The hands, feet, and head are the bodies most efficient radiators. Astonishingly, across the globe humans without understanding why have been splashing water on and cleaning their faces before bed— it helps you fall asleep faster. Likewise, a hot shower before bed will help cool you off by bringing blood to the surface of your skin.

 The author recommends sleeping in a cool room around 65 degrees Fahrenheit ( 18.3 degrees Celsius). Of course, individual preference will vary. 

3.) Alcohol

Alcohol is a sedative that increases sociability by suppressing the prefrontal cortex (the rational part of the brain). Many believe alcohol helps sleep. But, it has been shown to fragment sleep. Even more frightening is that alcohol is one of the most potent suppressors of REM sleep known to man. 

In several studies, those who drank alcohol the night after learning new material suffered partial amnesia of 50% compared to those who did not drink.  Surprisingly, those who drank three days after learning new material showed a 40% loss of knowledge. Those who did not drink recalled 100% of the content. Amusingly,  the author jokingly recommends drinking in the morning to prevent memory loss. 

Mothers drinking alcohol during pregnancy or while breastfeeding will harm their babies by suppressing the child’s REM sleep among other things. REM sleep is not optional for developing life. Suppression of REM sleep will disrupt and distort the brains development.

4.) Caffeine

Caffeine works by filling adenosine receptors in the brain with caffeine molecules, which unlike adenosine molecules does not send a sleepy signal to the brain. While caffeine works to suppress the feeling of being tired, it does not stop adenosines production. Ingesting caffeine will create a backlog of adenosine, and once the caffeine is flushed from your system, you will experience the familiar caffeine crash—which is all the backed up adenosine flooding into your brains adenosine receptors.
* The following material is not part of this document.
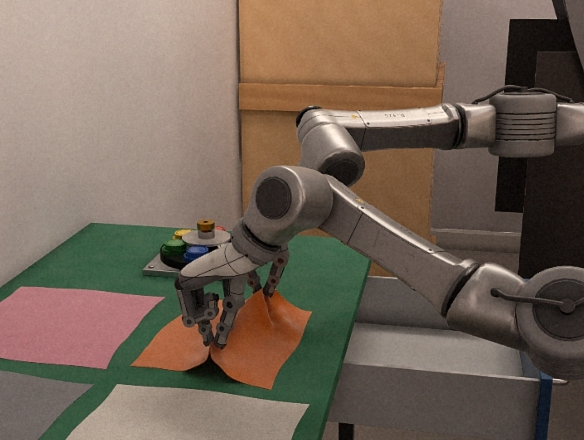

Caffeine peaks 30 minutes after ingestion. The half-life of caffeine is roughly 5-7 hours. 7 hours after ingesting caffeine, half of it will remain in your system. 

Caffeine consumption results in poor sleep.

Caffeine disrupts NREM sleep and therefore should not be given to any child as NREM sleep is critical for a developing brain. 

3-4 cups of decaf will equal one cup of regular coffee.

5.) ALARMS!

The author recommends if you only do one thing to improve your sleep, it would be to fall asleep and wake up at the same time every day.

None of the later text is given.